Therapeutic options in metastatic uveal melanoma

Purpose Despite the advances in the treatment of uveal melanoma (UM), randomized studies have demonstrated that the metastatic risk was similar after enucleation or conservative treatment. Survival has not improved and enucleation remains the treatment of choice for large tumors. Methods Up to 50% of patients develop metastases, to the liver in 90% of cases,usually leading to death. Metastases are rarely detected at the time of diagnosis, and in contrast with cutaneous melanoma, occur via hematogenous spread. There is no standard adjuvant treatment to prevent metastases. Today, genome‐wide techniques of genomic and expression profiling make it possible to improve the characterization of high‐risk UM. Recently, mutations in the GNAQ/11 genes have been described as oncogenic drivers in UM and consequently potential therapeutic targets.
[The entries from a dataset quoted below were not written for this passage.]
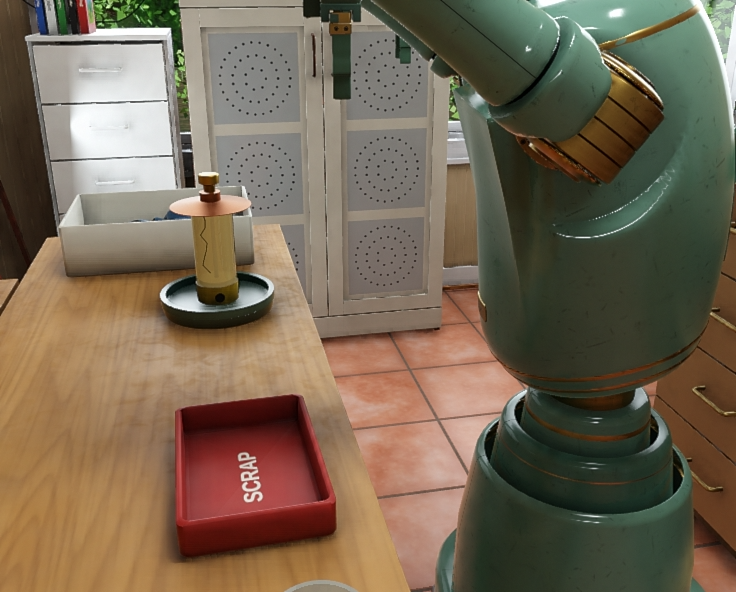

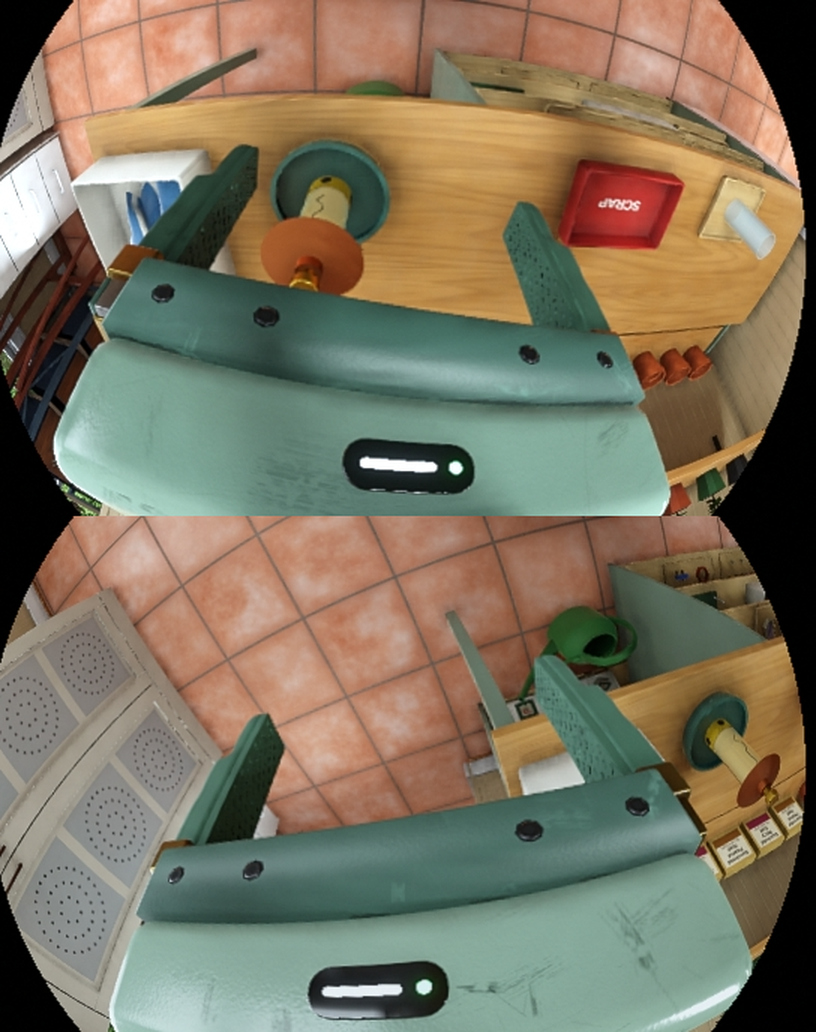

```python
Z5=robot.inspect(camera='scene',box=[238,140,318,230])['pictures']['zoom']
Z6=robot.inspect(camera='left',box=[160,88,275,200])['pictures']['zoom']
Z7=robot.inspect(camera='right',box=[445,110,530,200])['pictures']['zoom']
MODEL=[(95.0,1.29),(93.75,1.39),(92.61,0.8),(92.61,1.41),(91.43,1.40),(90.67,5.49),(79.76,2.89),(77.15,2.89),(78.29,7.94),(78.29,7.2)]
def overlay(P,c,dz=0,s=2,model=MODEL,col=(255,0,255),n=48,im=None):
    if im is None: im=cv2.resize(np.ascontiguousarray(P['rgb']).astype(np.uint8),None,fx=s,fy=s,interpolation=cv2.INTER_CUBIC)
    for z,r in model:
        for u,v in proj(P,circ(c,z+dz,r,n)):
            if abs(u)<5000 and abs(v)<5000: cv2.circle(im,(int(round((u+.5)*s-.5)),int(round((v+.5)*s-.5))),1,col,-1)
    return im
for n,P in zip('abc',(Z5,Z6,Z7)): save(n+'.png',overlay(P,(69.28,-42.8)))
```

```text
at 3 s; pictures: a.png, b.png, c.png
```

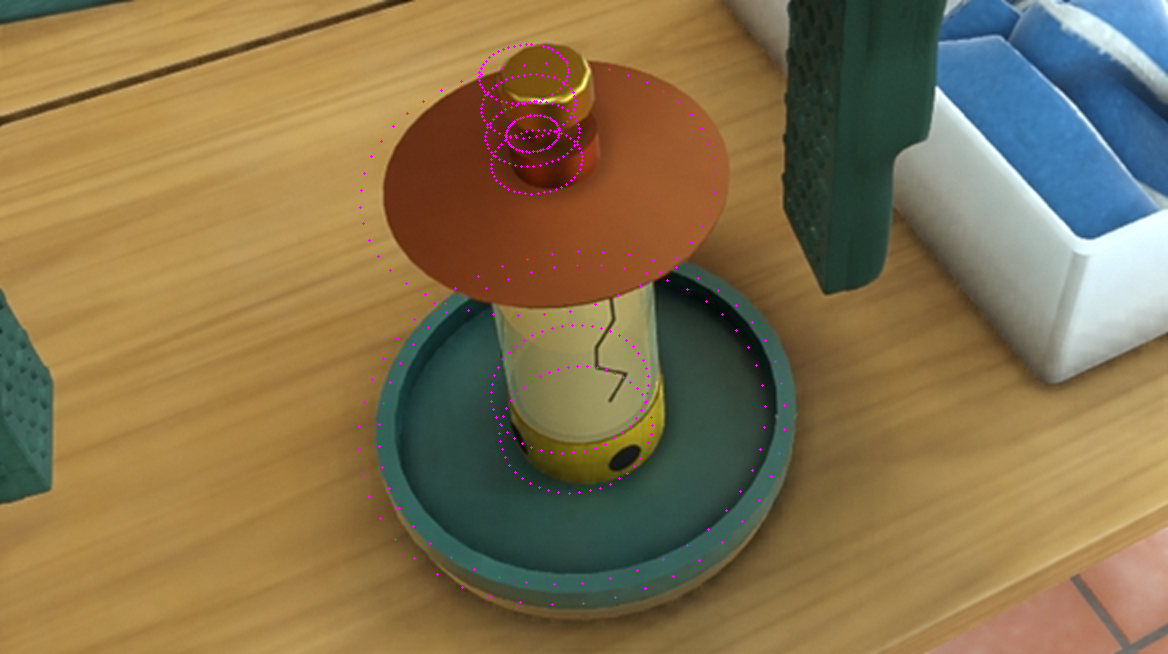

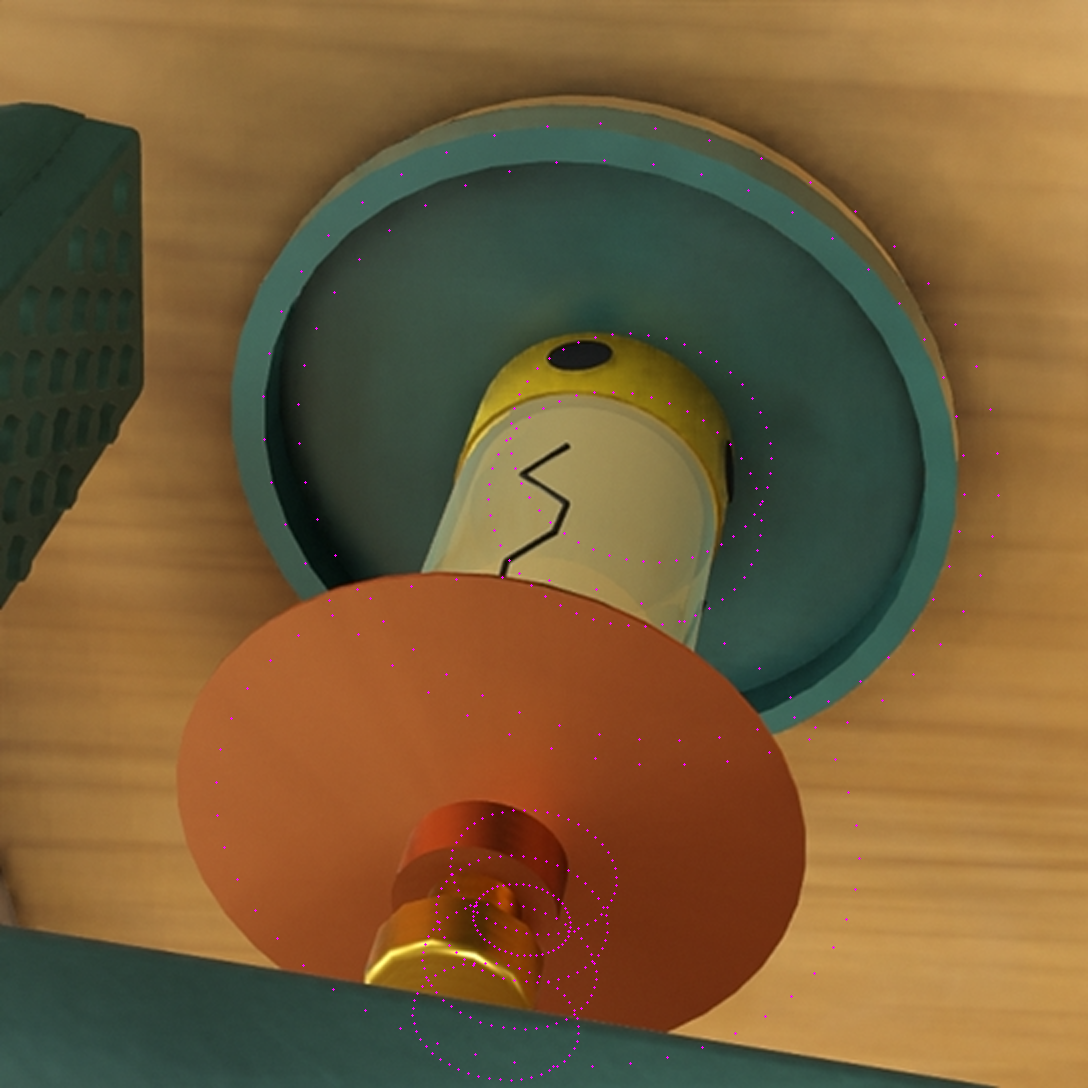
Since the identification of genomic abnormalities correlated with the metastatic risk, techniques of fine needle aspiration biopsies have been developed and systematic genetic analysis of UM became recommended for the next years, in the prospect of future adjuvant trials based on potential biological targets to be tested in preclinical animal models. Results Relevant clinical data and dedicated studies in metastatic UM patients are lacking. Only 25 prospective clinical trials were published in the last 30 years,none of them reported a randomized phase III trial. In a retrospective series of 470 metastatic patients managed at Institut Curie (2000‐2008), the median overall survival was 13 months, with a significant difference according to the first treatment in the metastatic setting: 28, 12 and 4 months for liver surgery, any systemic treatment, best supportive care respectively Conclusion We will review current options and future developments for UM treatment.